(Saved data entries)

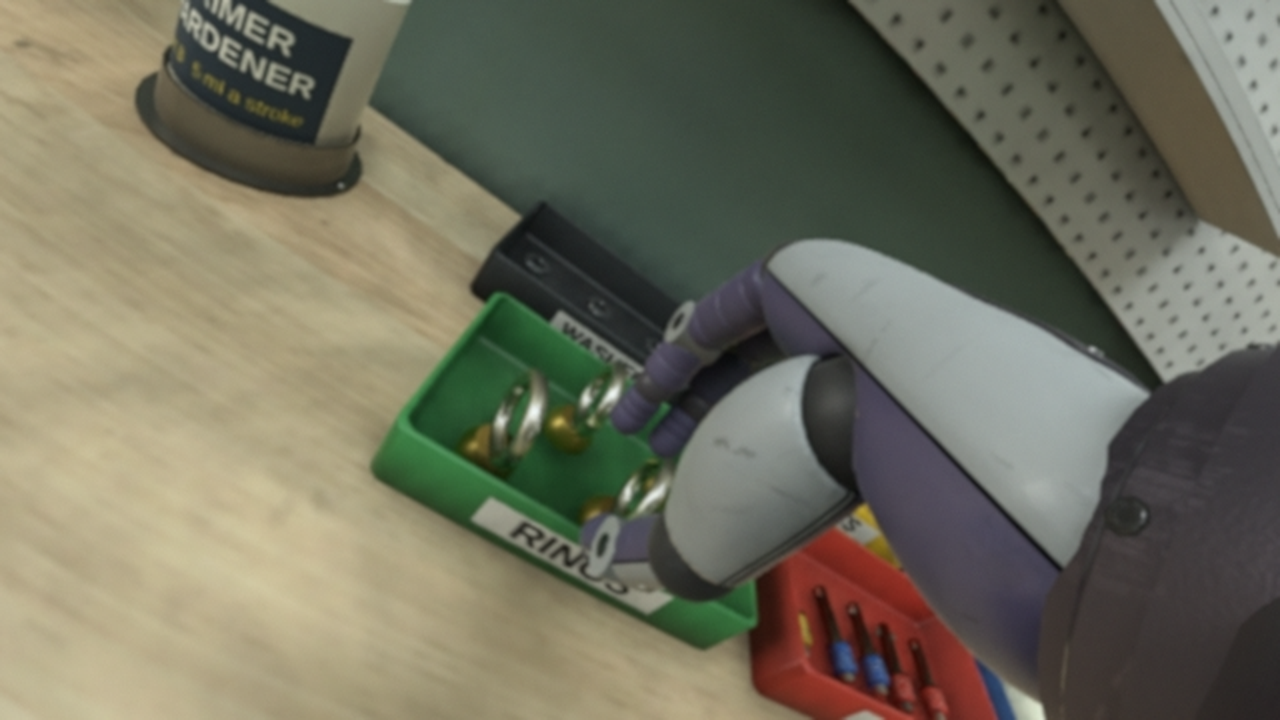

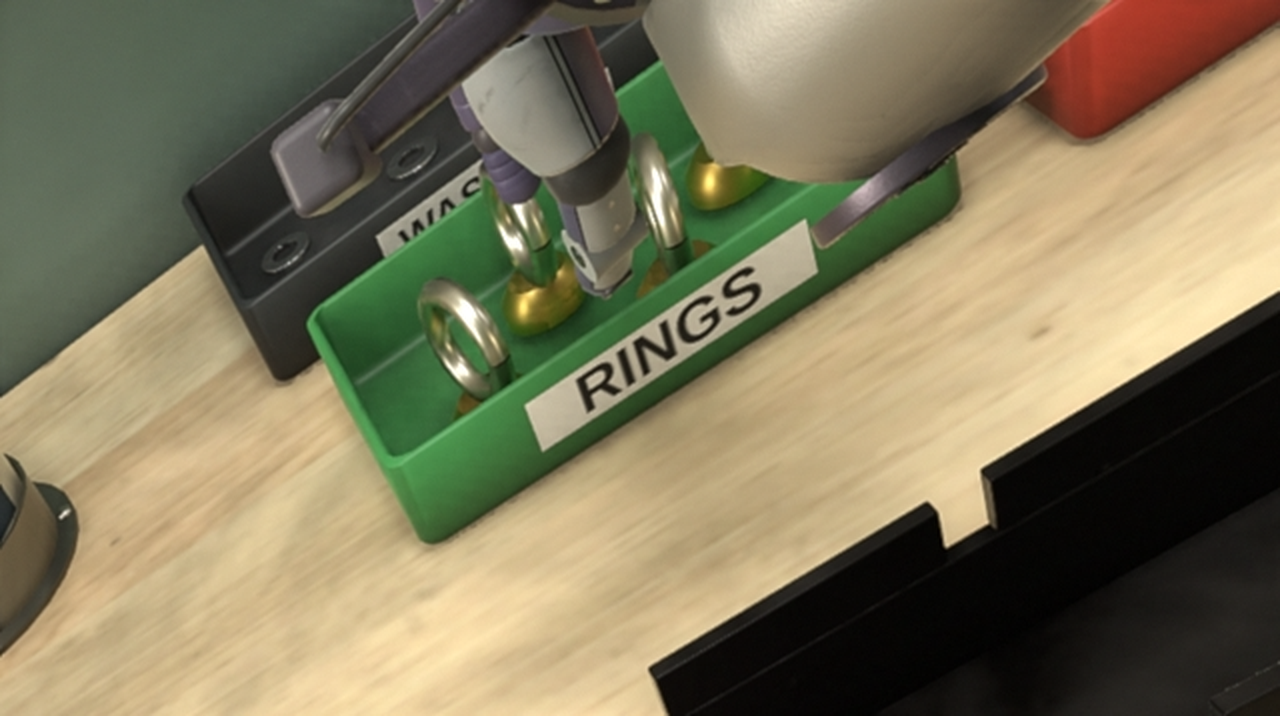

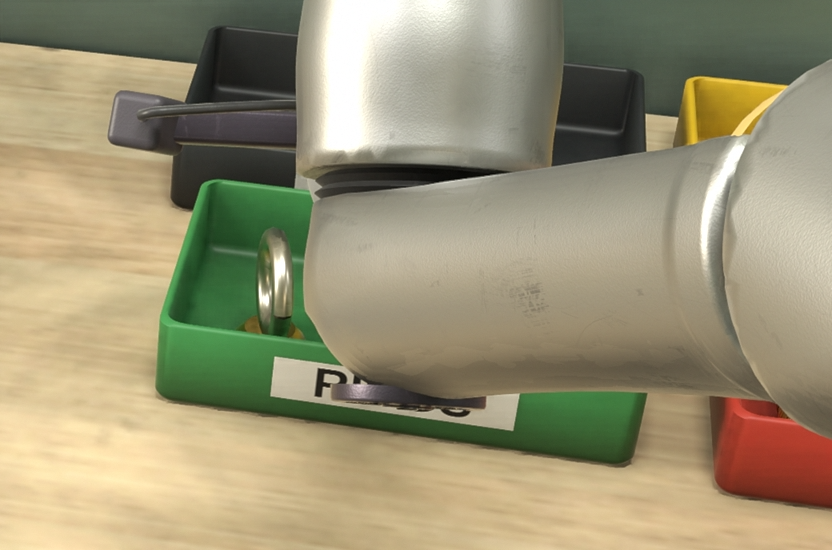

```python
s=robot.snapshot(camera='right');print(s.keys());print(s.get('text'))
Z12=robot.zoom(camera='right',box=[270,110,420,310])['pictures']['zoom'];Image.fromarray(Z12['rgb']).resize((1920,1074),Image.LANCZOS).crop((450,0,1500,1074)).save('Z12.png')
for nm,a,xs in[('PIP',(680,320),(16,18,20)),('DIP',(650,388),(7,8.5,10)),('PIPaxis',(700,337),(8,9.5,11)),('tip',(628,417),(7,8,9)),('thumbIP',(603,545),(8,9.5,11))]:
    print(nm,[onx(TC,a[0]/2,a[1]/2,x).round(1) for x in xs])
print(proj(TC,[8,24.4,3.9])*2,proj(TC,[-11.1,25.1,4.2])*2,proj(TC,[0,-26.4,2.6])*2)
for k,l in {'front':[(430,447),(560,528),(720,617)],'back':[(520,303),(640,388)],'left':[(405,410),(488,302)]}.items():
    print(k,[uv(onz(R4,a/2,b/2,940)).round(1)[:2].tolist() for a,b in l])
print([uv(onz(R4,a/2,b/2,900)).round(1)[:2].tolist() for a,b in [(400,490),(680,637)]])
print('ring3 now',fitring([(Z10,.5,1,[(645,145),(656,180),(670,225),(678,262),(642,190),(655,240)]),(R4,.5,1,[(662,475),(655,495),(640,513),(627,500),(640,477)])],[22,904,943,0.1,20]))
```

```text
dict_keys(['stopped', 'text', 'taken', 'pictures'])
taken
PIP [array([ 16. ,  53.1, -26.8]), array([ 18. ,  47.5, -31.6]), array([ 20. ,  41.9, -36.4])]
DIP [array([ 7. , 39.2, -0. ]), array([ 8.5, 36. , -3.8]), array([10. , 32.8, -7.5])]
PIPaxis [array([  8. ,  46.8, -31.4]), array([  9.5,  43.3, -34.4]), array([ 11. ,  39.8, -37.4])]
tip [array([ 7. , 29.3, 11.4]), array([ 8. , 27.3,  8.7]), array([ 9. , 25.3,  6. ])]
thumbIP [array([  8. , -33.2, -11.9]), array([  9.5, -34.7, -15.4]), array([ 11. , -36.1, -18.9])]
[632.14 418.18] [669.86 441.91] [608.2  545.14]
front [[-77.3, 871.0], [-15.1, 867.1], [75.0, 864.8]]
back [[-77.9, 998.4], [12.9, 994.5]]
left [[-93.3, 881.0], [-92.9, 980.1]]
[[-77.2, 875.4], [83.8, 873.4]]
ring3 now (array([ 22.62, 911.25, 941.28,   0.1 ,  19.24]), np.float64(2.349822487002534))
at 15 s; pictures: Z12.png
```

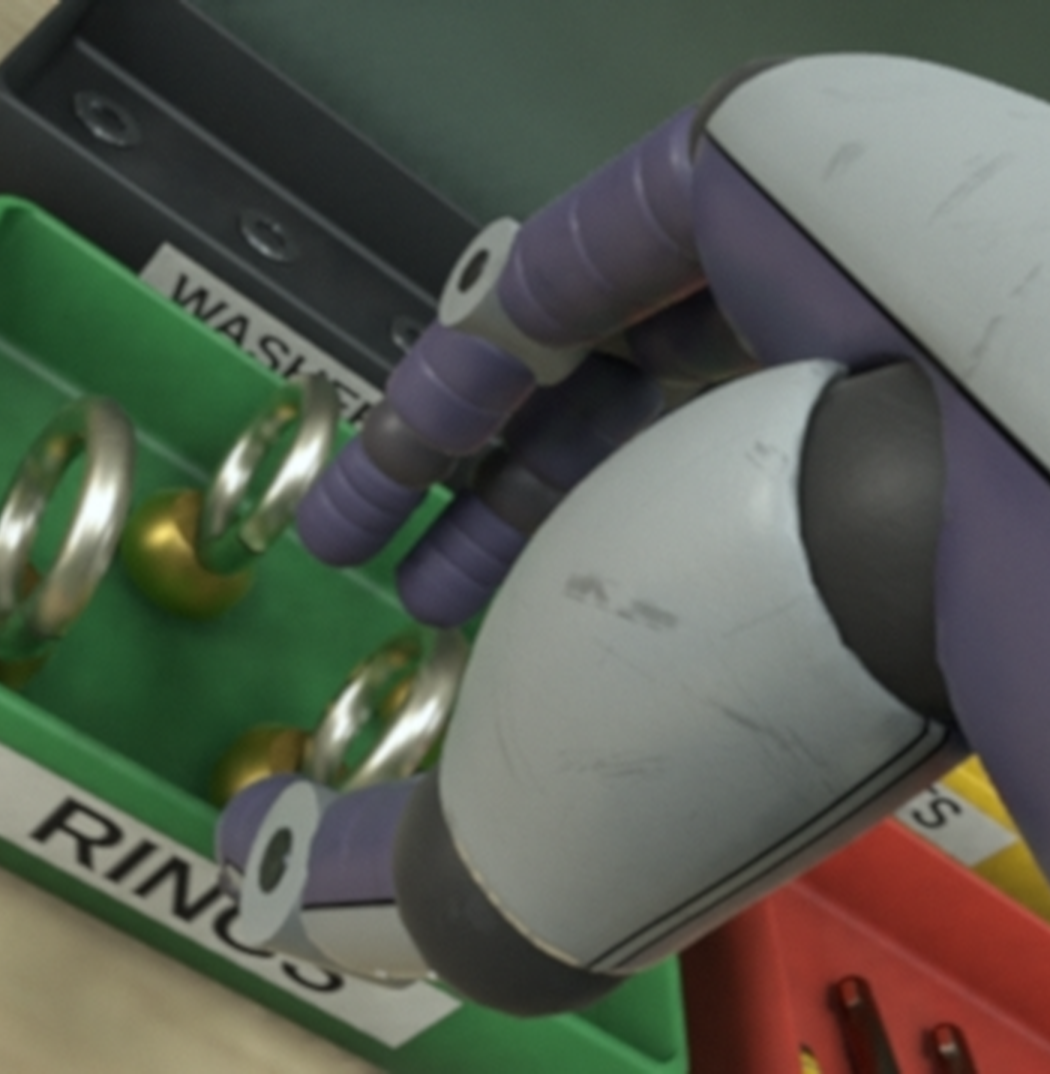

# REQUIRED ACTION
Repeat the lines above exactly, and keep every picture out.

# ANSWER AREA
```python
s=robot.snapshot(camera='right');print(s.keys());print(s.get('text'))
Z12=robot.zoom(camera='right',box=[270,110,420,310])['pictures']['zoom'];Image.fromarray(Z12['rgb']).resize((1920,1074),Image.LANCZOS).crop((450,0,1500,1074)).save('Z12.png')
for nm,a,xs in[('PIP',(680,320),(16,18,20)),('DIP',(650,388),(7,8.5,10)),('PIPaxis',(700,337),(8,9.5,11)),('tip',(628,417),(7,8,9)),('thumbIP',(603,545),(8,9.5,11))]:
    print(nm,[onx(TC,a[0]/2,a[1]/2,x).round(1) for x in xs])
print(proj(TC,[8,24.4,3.9])*2,proj(TC,[-11.1,25.1,4.2])*2,proj(TC,[0,-26.4,2.6])*2)
for k,l in {'front':[(430,447),(560,528),(720,617)],'back':[(520,303),(640,388)],'left':[(405,410),(488,302)]}.items():
    print(k,[uv(onz(R4,a/2,b/2,940)).round(1)[:2].tolist() for a,b in l])
print([uv(onz(R4,a/2,b/2,900)).round(1)[:2].tolist() for a,b in [(400,490),(680,637)]])
print('ring3 now',fitring([(Z10,.5,1,[(645,145),(656,180),(670,225),(678,262),(642,190),(655,240)]),(R4,.5,1,[(662,475),(655,495),(640,513),(627,500),(640,477)])],[22,904,943,0.1,20]))
```

```text
dict_keys(['stopped', 'text', 'taken', 'pictures'])
taken
PIP [array([ 16. ,  53.1, -26.8]), array([ 18. ,  47.5, -31.6]), array([ 20. ,  41.9, -36.4])]
DIP [array([ 7. , 39.2, -0. ]), array([ 8.5, 36. , -3.8]), array([10. , 32.8, -7.5])]
PIPaxis [array([  8. ,  46.8, -31.4]), array([  9.5,  43.3, -34.4]), array([ 11. ,  39.8, -37.4])]
tip [array([ 7. , 29.3, 11.4]), array([ 8. , 27.3,  8.7]), array([ 9. , 25.3,  6. ])]
thumbIP [array([  8. , -33.2, -11.9]), array([  9.5, -34.7, -15.4]), array([ 11. , -36.1, -18.9])]
[632.14 418.18] [669.86 441.91] [608.2  545.14]
front [[-77.3, 871.0], [-15.1, 867.1], [75.0, 864.8]]
back [[-77.9, 998.4], [12.9, 994.5]]
left [[-93.3, 881.0], [-92.9, 980.1]]
[[-77.2, 875.4], [83.8, 873.4]]
ring3 now (array([ 22.62, 911.25, 941.28,   0.1 ,  19.24]), np.float64(2.349822487002534))
at 15 s; pictures: Z12.png
```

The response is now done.